Does every regulatory delay save lives?  Of course not.  Is every search for more information merited?  No.  Can regulators make an effort to speed up their reviews?  Certainly.  But it is a difficult challenge to determine how to speed up reviews without risking missing some important potential problem.  It is not a problem that can be solved by imposing an arbitrary restrictions on regulations.

I do not want to be an apologist for regulation.  Regulations do have some inherent shortcomings:  they are sometimes made in reaction to a problem, so they are implemented in a hurry and may not fully consider all possible situations and implications; regulators tend to use some conservatisms to try to counter anything they may not have thought of; they tend not to be updated as fast as new technology develops or as our knowledge evolves, so can be out of date.

Regulations, to serve their purpose, need to be continually reviewed and modified to reflect new technology, new science, new social developments, and new concerns.  Some regulations may even become obsolete and should be eliminated.  But evaluating regulations is complex.  Regulations exist in a complex world--they have costs, but they also have benefits.  Decisions to eliminate or modify existing regulations or to develop new regulations need to be based on objective reviews of the entire picture: the needs, the options, the costs, and the benefits.

There is a lot that can and should be done to improve regulation.  Regulators should seek to find the least burdensome ways of implementing regulations.  The NRC has attempted to encourage this through its Principles of Good Regulation.  The paperwork and reporting requirements of regulations are often considerable and should be streamlined where possible.
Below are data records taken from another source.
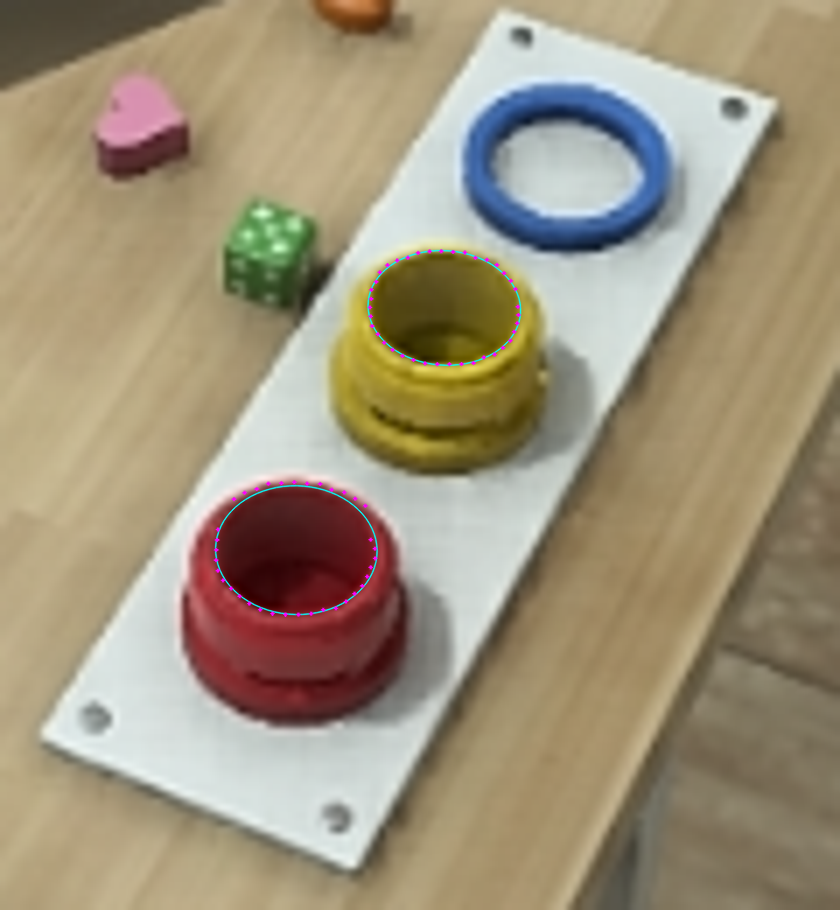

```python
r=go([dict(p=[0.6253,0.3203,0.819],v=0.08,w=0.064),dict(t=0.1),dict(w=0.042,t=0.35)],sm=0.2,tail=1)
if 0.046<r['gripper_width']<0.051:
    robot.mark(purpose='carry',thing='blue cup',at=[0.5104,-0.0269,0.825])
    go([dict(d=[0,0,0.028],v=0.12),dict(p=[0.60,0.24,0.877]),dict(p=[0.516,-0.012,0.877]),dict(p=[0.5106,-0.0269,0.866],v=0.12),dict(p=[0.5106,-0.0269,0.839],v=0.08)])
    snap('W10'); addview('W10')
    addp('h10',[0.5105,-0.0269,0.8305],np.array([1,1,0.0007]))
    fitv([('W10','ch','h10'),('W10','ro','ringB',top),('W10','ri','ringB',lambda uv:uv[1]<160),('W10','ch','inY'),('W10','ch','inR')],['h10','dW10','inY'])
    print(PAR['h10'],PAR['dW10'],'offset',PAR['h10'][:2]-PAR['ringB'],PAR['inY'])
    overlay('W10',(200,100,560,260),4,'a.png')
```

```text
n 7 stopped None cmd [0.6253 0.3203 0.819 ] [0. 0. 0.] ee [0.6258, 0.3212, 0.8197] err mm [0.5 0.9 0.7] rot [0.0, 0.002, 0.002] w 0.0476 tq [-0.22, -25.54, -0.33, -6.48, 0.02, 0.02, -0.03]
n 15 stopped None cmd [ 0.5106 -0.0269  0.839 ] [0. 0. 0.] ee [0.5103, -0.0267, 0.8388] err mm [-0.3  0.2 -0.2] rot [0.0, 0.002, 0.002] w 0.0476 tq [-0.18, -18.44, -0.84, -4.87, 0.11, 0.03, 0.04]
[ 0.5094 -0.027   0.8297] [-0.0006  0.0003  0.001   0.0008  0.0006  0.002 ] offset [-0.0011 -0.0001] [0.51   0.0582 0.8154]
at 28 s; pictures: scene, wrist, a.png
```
All of this, however, should not be done with a view that regulation is evil and the less we have the better.  This should be done with a view toward addressing the kinds of needs that led to the regulations in the first place, whether they were health and safety regulations, economic regulations, or any other kind of regulation.  They should be done with a perspective on what has been good about regulation as well as what has been flawed--of the factory accidents that were prevented because of the lessons learned from the Triangle Factory fire, the medical problems that were prevented because of the kinds of regulators that evaluated Thalidomide and other drugs, and all the other benefits, often unrecognized, of things that didn't go wrong because of regulation.